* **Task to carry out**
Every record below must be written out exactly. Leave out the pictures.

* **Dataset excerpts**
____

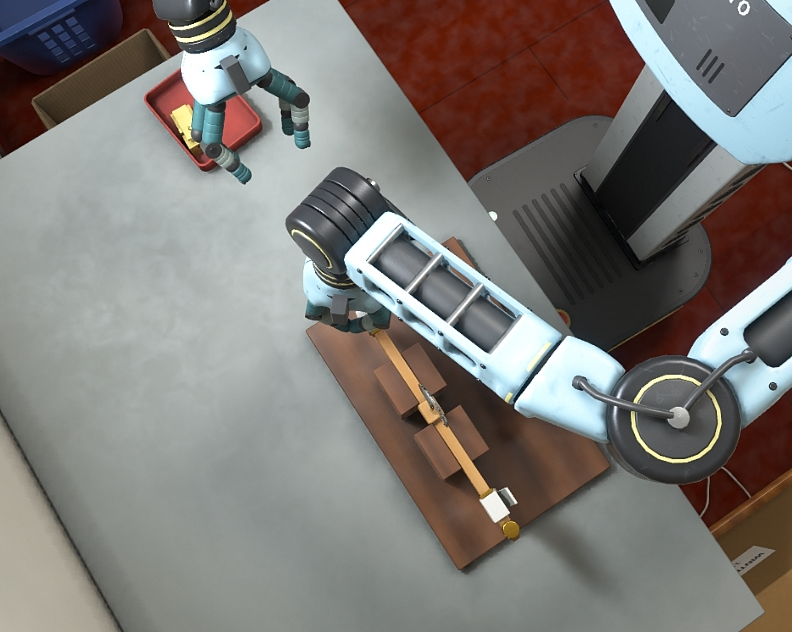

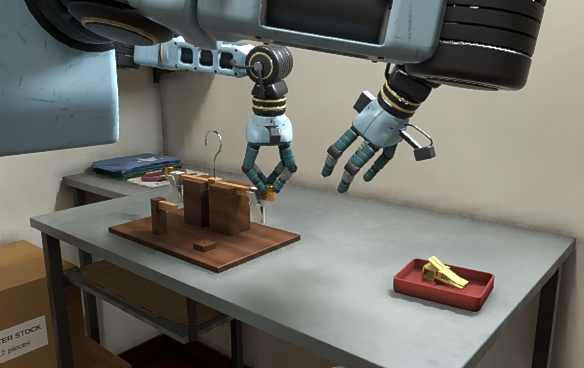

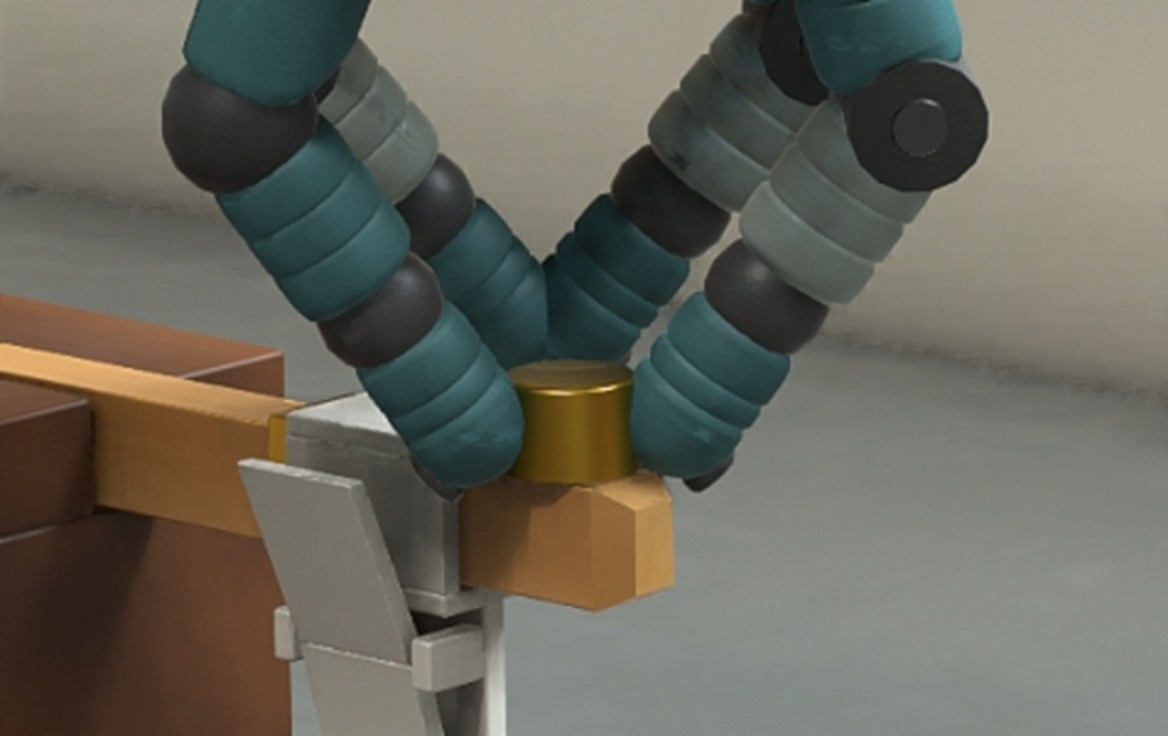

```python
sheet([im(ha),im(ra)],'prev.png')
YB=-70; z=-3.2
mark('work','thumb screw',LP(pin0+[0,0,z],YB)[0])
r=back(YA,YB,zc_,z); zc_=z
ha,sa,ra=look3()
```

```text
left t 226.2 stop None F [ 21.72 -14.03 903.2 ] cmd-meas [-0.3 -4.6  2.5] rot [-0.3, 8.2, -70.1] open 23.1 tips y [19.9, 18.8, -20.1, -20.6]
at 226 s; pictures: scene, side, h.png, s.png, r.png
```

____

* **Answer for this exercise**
```python
sheet([im(ha),im(ra)],'prev.png')
YB=-70; z=-3.2
mark('work','thumb screw',LP(pin0+[0,0,z],YB)[0])
r=back(YA,YB,zc_,z); zc_=z
ha,sa,ra=look3()
```

```text
left t 226.2 stop None F [ 21.72 -14.03 903.2 ] cmd-meas [-0.3 -4.6  2.5] rot [-0.3, 8.2, -70.1] open 23.1 tips y [19.9, 18.8, -20.1, -20.6]
at 226 s; pictures: scene, side, h.png, s.png, r.png
```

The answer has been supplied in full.